We referenced that probably half of the consumer originations were through the branch network and then half were through our indirect desk. The indirect desk is really two-fold. RV, which is two-thirds of that and then, or actually power sport and then the other third would be RV. And those are long-term relationships that we’ve had with dealers throughout the State of Michigan. And it’s interesting with that assured internally with our team today, but we actually have a very nice book-to-look ratio, if you will, on the indirect desk, 50% matter of fact. So they’re only sending us the higher quality deals. And so that’s, and Rob referenced roughly in the 4% yield range. And then over the branch side, it’s a mixture of, to our customers that are home improvement loans and maybe vehicle loans and a sundry of smaller dollar installment purchases.

Damon DelMonte

Analyst · KBW. Please go ahead

And then there’s been a couple of larger M&A transactions across your marketplace. Are you guys seeing any disruption that’s creating opportunity for you to either A, win over new lending and depository relationships or B, hire talent from other organizations?

Brad Kessel

Analyst · KBW. Please go ahead

There is a lot of disruption in the Michigan market today and it does create both of the opportunities, which you mentioned, opportunities to bring in new customers as well as opportunities to speak with talented staff that may be interested in a change.
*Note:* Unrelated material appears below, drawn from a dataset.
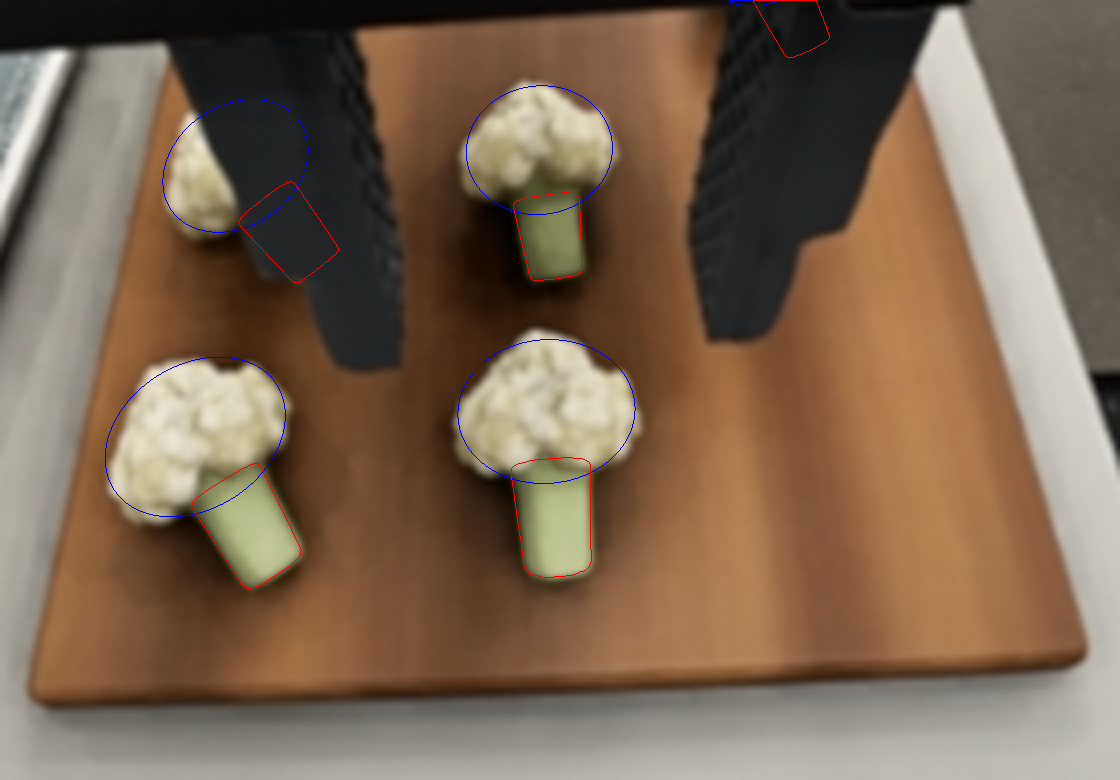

I’d say that we believe there is benefits for an Independent Bank on both those fronts and I think that will enable us to hit some of these projections and/or exceed these projections possibly.

Operator

Operator

Our next question comes from Scott Beury of Boenning & Scattergood. Please go ahead.

Scott Beury

Analyst · Boenning & Scattergood. Please go ahead

Just had a quick question, looking specifically at the loan growth, it looks like you had really strong production in the installment book, as you had mentioned. And I’m just wondering in terms the back half of the year, to what degree do you think that’s impacted by seasonality, imagine a lot of the assets being financed with those relationships are kind of more in demand in the warmer months, if you will. And just wondering how you are thinking about that?

Brad Kessel

Analyst · Boenning & Scattergood. Please go ahead

I’ll let Rob jump in here too, when I look at our loan portfolio, I would say the most consistent, year around, we’d probably going to, we’re going to see on the commercial side. And I’m hopeful that we see more of the same there. On the mortgage side, we had a nice second quarter, I would see that that will continue into the third quarter and probably slowdown in Q4 and then back into Q1. I do look for us to hopefully actually get some more portfolio loans in the mortgage side and we’re working on initiatives to accomplish that. On the installment portfolio, particularly the indirect desk, second quarter, third quarter, those are the higher peaks for that demand. And then Q4 and Q1, we should see that settle back down.

Scott Beury

Analyst · Boenning & Scattergood. Please go ahead

Okay, thank you. That’s very helpful. All my other questions have been answered. So, I am going to hop off now. Thanks.

Operator

Operator

This concludes our question-and-answer session. I would like to turn the conference back over to Brad Kessel for any closing remarks.

Brad Kessel

Analyst · KBW. Please go ahead

Very good. I thank each of you for your interest in Independent Bank Corporation and for joining us on today’s call. We wish everyone a great day.

Operator

Operator

The conference has now concluded. Thank you for attending today’s presentation. You may now disconnect.